Der Elf mußte wider Willen lächeln.
"Ihr habt recht. Ich bin im Moment nur so unsicher. Ich weiß nicht einmal, ob Hiermons Idee, daß es hier Wahres Holz geben müßte, wirklich so gut war. Aber laßt es uns wenigstens probieren. Wenn wir bis heute abend nichts gefunden haben, kehren wir um."
Sich gegen die auf sie einstürzenden Gefühle wappnend betraten die drei den Wald, der sie sofort verschluckte wie ein unersättliches Raubtier. Die Luft war feucht und schwer, Wurzeln schienen sich absichtlich um die Füße der Gefährten zu winden. Lange Flechten hingen von den knorrigen Ästen wie schwere, zerschlissene Vorhänge; das braun-grüne Moos, das umgestürzte Stämme und im weichen Grund versunkene Steine bedeckte, saugte sich an ihren Füßen fest. Die winzigen Insekten konnten nur durch einen Zauber von Dryan und Telsek ferngehalten werden.
"Manchmal denke ich, dieser Wald ist eine einzige, riesige und sterbende fleischfressende Pflanze", sagte Will nach ein paar Schritten.
Schon jetzt hatte die Gruppe das Gefühl, sich hoffnungslos verirrt zu haben.
"Woran willst du das elementare Holz eigentlich erkennen?"

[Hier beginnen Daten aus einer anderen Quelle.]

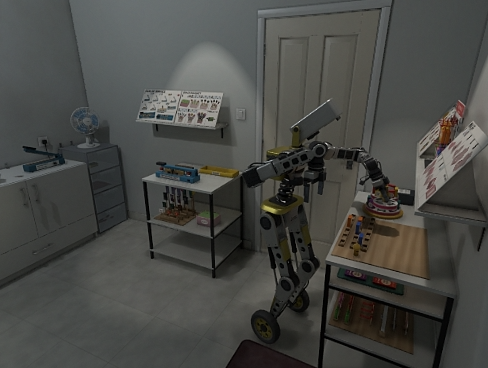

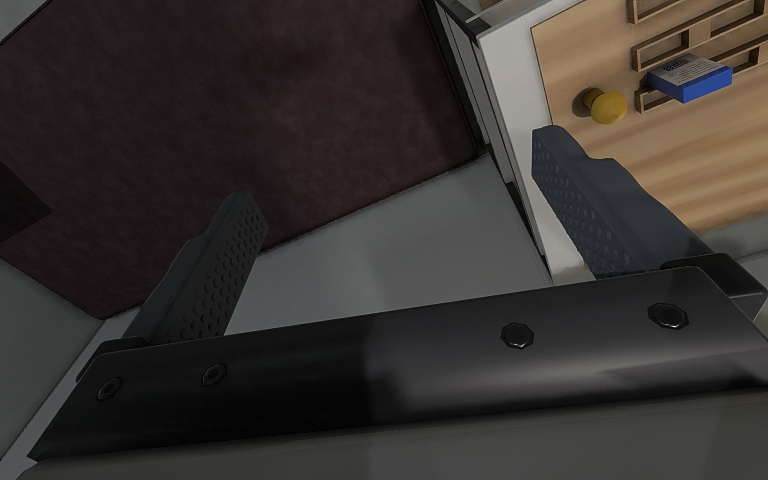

"Genau. Ich kenne hier nicht einmal eine einzige Pflanze", ergänzte der Krieger, dem bereits der Schweiß über den breiten Rücken lief.
Dryan lächelte wissend.
"Hiermon hat es mir erklärt. Eigentlich ist es ganz einfach, wenn man sich ein wenig mit den Elementen auskennt. Es ist - nun, reiner, lebendiger als normales Holz. Es kann in jedem Baum stecken, aber durch die Plage ist es fast völlig verschwunden. Nur in unberührten Wäldern gibt es ab und zu noch ein paar Körnchen davon. Wenn ich es sehe, werde ich es erkennen."
Seine Erklärung überzeugte zumindest Telsek nicht im mindesten, aber der Krieger erkannte an, daß das ein Thema war, bei dem er nicht mitreden konnte.

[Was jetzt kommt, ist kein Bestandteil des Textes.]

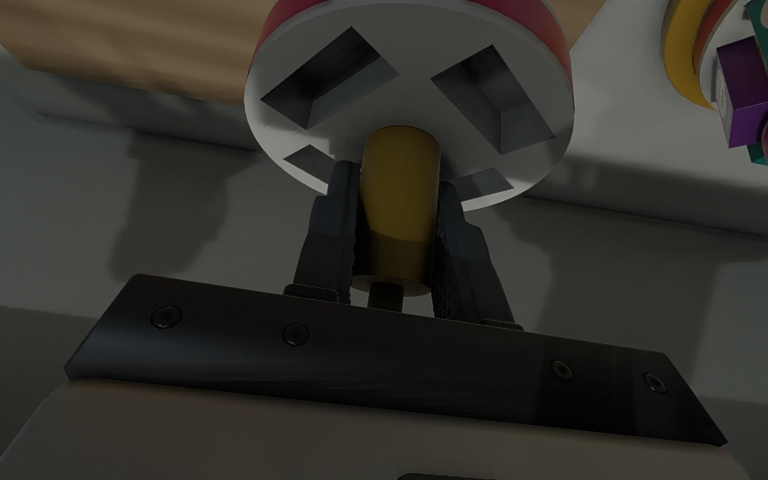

Wenigstens nickte Will verstehend. Der Obsidianer sollte sich natürlich mehr mit den Elementen auskennen, aber Wahres Holz war so selten, daß er selbst noch nie welches frei gesehen hatte. Die einzigen Gelegenheiten, die er bisher gehabt hatte, mit diesem Element in Berührung zu kommen, waren ein paar Zauberstäbe und magische Gerätschaften gewesen.

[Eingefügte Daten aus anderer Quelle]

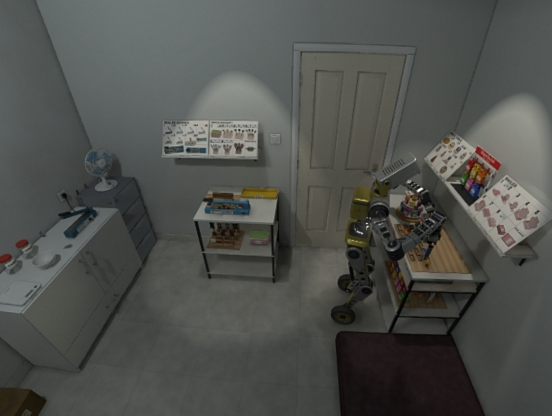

Plötzlich gab Telsek das Warnsignal und die drei blieben stehen. Als das Geräusch ihrer Schritte verstummt war, hörten auch Will und Dryan das bekannte trockene Rascheln vor ihnen. Zwischen langen Luftwurzeln schoben sich fünf Dornenmenschen hindurch und versperrten den Pfad. Die Gefährten wußten bereits, daß es sinnlos war, die Kreaturen, die mit ihren aus stachligen Zweigen zusammengesetzten Körpern nur entfernt menschliche Gestalt hatten, zu grüßen. Eigentlich waren sie nicht viel anders als die Falschmenschen Parlainths, Konstrukte mit der fest eingeprägten Aufgabe, den Wald und den Lebensraum der Blutelfen vor Eindringlingen zu beschützen. Wenigstens waren sie frei von irgendwelchen dämonischen Einflüssen.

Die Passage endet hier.